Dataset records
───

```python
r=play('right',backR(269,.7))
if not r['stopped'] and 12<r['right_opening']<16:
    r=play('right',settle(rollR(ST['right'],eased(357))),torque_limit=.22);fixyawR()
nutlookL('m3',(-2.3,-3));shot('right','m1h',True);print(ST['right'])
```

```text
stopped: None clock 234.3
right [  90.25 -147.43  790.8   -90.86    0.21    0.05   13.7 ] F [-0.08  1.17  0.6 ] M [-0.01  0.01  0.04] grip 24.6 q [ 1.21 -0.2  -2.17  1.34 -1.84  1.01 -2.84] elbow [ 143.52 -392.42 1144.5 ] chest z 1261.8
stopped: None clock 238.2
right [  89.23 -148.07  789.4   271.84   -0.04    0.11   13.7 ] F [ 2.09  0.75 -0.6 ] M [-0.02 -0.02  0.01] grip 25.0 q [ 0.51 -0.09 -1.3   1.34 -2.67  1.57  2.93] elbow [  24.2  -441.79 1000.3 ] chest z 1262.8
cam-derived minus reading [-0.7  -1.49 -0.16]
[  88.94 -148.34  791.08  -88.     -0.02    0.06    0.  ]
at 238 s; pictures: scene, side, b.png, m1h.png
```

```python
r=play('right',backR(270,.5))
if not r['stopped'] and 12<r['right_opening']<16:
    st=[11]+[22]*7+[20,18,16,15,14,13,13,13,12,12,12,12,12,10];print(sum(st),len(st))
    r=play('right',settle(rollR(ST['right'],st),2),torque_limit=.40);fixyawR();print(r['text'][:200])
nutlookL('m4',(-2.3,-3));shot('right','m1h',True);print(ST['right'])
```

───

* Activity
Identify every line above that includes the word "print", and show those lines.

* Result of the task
nutlookL('m3',(-2.3,-3));shot('right','m1h',True);print(ST['right'])
    st=[11]+[22]*7+[20,18,16,15,14,13,13,13,12,12,12,12,12,10];print(sum(st),len(st))
    r=play('right',settle(rollR(ST['right'],st),2),torque_limit=.40);fixyawR();print(r['text'][:200])
nutlookL('m4',(-2.3,-3));shot('right','m1h',True);print(ST['right'])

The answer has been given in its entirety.